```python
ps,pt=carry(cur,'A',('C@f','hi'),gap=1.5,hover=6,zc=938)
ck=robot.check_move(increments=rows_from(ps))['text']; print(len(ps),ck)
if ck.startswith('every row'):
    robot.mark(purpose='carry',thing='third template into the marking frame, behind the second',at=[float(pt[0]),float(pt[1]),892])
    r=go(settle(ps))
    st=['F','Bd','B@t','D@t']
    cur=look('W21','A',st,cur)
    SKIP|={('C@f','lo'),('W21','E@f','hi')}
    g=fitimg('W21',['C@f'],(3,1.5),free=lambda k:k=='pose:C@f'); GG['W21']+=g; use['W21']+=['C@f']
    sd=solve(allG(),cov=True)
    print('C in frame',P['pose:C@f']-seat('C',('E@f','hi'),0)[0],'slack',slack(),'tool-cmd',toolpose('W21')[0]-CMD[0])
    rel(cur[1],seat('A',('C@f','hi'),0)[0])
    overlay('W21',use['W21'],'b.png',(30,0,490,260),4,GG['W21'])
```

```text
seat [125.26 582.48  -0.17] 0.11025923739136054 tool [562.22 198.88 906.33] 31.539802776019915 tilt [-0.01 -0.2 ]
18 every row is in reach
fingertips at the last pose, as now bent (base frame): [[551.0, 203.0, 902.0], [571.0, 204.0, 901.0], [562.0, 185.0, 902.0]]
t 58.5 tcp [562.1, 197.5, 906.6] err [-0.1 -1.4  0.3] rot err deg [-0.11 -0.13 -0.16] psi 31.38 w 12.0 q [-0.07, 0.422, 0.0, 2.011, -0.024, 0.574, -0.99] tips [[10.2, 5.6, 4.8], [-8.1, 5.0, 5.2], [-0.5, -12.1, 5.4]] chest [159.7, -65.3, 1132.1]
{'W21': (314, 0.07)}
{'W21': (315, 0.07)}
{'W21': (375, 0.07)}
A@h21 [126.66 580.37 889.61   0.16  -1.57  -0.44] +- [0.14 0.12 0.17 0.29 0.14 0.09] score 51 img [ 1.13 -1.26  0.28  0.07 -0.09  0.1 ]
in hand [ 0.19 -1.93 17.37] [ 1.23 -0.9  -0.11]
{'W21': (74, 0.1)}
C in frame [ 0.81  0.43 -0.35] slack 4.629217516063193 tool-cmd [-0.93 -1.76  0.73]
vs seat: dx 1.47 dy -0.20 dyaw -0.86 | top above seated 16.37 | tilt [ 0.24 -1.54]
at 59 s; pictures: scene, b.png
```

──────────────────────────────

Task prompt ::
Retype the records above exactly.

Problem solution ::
```python
ps,pt=carry(cur,'A',('C@f','hi'),gap=1.5,hover=6,zc=938)
ck=robot.check_move(increments=rows_from(ps))['text']; print(len(ps),ck)
if ck.startswith('every row'):
    robot.mark(purpose='carry',thing='third template into the marking frame, behind the second',at=[float(pt[0]),float(pt[1]),892])
    r=go(settle(ps))
    st=['F','Bd','B@t','D@t']
    cur=look('W21','A',st,cur)
    SKIP|={('C@f','lo'),('W21','E@f','hi')}
    g=fitimg('W21',['C@f'],(3,1.5),free=lambda k:k=='pose:C@f'); GG['W21']+=g; use['W21']+=['C@f']
    sd=solve(allG(),cov=True)
    print('C in frame',P['pose:C@f']-seat('C',('E@f','hi'),0)[0],'slack',slack(),'tool-cmd',toolpose('W21')[0]-CMD[0])
    rel(cur[1],seat('A',('C@f','hi'),0)[0])
    overlay('W21',use['W21'],'b.png',(30,0,490,260),4,GG['W21'])
```

```text
seat [125.26 582.48  -0.17] 0.11025923739136054 tool [562.22 198.88 906.33] 31.539802776019915 tilt [-0.01 -0.2 ]
18 every row is in reach
fingertips at the last pose, as now bent (base frame): [[551.0, 203.0, 902.0], [571.0, 204.0, 901.0], [562.0, 185.0, 902.0]]
t 58.5 tcp [562.1, 197.5, 906.6] err [-0.1 -1.4  0.3] rot err deg [-0.11 -0.13 -0.16] psi 31.38 w 12.0 q [-0.07, 0.422, 0.0, 2.011, -0.024, 0.574, -0.99] tips [[10.2, 5.6, 4.8], [-8.1, 5.0, 5.2], [-0.5, -12.1, 5.4]] chest [159.7, -65.3, 1132.1]
{'W21': (314, 0.07)}
{'W21': (315, 0.07)}
{'W21': (375, 0.07)}
A@h21 [126.66 580.37 889.61   0.16  -1.57  -0.44] +- [0.14 0.12 0.17 0.29 0.14 0.09] score 51 img [ 1.13 -1.26  0.28  0.07 -0.09  0.1 ]
in hand [ 0.19 -1.93 17.37] [ 1.23 -0.9  -0.11]
{'W21': (74, 0.1)}
C in frame [ 0.81  0.43 -0.35] slack 4.629217516063193 tool-cmd [-0.93 -1.76  0.73]
vs seat: dx 1.47 dy -0.20 dyaw -0.86 | top above seated 16.37 | tilt [ 0.24 -1.54]
at 59 s; pictures: scene, b.png
```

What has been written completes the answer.